Of course there was nothing wrong with the Victorian model and it has served us well for 100 years and more – but with increasing populations, 24/7 lifestyles and climate change leading to more intense rainfall coupled with prolonged dry periods, this infrastructure is increasingly unable to provide the levels of service that our developing society needs – and it leads to the waste of water that flows away to rivers at a time when the demands on our finite water resources are increasing.

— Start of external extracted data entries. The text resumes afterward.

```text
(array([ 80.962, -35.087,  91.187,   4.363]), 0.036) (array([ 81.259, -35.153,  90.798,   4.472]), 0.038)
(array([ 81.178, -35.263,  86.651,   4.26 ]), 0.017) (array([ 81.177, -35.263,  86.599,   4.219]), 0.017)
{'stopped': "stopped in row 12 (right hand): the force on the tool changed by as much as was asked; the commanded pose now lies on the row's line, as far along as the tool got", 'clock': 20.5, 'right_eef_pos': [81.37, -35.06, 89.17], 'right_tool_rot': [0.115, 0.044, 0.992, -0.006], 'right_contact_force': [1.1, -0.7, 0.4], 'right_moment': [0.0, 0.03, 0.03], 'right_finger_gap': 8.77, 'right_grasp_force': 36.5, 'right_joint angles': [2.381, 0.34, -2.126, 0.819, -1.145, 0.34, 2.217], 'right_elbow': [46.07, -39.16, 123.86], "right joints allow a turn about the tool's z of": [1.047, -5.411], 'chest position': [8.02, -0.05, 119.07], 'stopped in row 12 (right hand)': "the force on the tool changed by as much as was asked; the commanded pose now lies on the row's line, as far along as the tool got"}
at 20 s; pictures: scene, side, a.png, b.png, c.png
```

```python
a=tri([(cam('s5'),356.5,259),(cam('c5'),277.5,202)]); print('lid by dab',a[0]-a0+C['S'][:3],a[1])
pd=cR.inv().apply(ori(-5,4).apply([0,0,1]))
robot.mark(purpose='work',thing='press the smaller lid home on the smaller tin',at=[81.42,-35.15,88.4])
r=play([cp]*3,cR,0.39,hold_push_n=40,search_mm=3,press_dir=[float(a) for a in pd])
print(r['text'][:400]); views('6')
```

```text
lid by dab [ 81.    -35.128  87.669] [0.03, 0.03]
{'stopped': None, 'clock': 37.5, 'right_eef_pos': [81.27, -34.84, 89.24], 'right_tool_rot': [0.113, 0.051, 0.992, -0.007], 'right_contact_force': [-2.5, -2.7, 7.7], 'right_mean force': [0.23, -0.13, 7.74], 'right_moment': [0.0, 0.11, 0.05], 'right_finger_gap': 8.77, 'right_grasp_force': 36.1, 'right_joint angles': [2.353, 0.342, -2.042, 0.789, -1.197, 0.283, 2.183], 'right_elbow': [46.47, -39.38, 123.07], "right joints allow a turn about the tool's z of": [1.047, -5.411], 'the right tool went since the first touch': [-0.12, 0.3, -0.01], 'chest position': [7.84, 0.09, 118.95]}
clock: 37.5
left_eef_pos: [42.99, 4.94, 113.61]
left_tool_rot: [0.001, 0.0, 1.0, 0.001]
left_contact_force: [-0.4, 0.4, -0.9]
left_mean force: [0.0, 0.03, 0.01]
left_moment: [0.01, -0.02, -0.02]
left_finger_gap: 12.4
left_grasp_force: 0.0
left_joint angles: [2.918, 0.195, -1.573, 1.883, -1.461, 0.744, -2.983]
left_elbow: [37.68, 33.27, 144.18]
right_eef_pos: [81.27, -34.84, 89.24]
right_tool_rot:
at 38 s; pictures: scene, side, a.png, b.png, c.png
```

The convergence of the two journeys may well therefore be Water Sensitive Urban Design. This is becoming a reality through the new technologies and materials that we are able to use. Powerful computer models are enabling us to process the many strands needed to design and create a built environment with water at its heart. Communication technologies are enabling us to introduce computer activated controls into our water management systems. The Building Information Management (BIM) revolution that we are seeing in the building industry has a key part to play in this, coupled with advances in water system modelling of flows both in pipes and overland.
Sustainable drainage systems, often the dream of environmentalists and scourge of water companies, are at last being seen as a viable way of draining urban environments, slowing down run-off flows and reducing flooding whilst at the same time creating greener and more pleasant environments to live in. And with the slowing down of run-off using storage, comes the opportunity to harvest the stored water for reuse at source – rather than importing vast quantities of water from one catchment, using it and then shipping it off to another, at huge cost both financially and in terms of the energy use.
Water sensitive urban design
This approach of collecting water locally and treating it to a standard appropriate for use is being increasingly known as ‘Decentralised Water Management’ or ‘Off Grid Water’. Whilst it might at first seem to be a radical move away from what we know as water supply and sewerage, it offers real opportunities to make the most of the water that we have, at a time when the need to conserve water and protect the environment in parallel is becoming ever more necessary.
There are many initiatives emerging all around the country to adopt water sensitive urban design approaches to new development, and the water companies are also becoming more interested in the decentralised approach to water management that is a core component of this. However, case studies in the UK are still hard to find although there are many examples of this approach in Europe, America and Australia.
The Chartered Institute of Water and Environmental Management (CIWEM), through our Urban Drainage Group and our Rivers and Coastal Group, is actively promoting this new sustainable approach to water management and urban design and has promoted several conferences in recent years in partnership with the Construction Industry Research and Information Association (CIRIA). CIRIA has recently published a guide to Water Sensitive Urban Design in the UK and together with CIWEM is providing the focus for water engineers, architects and planners alike to achieve the vision of putting water at the heart of our towns and cities.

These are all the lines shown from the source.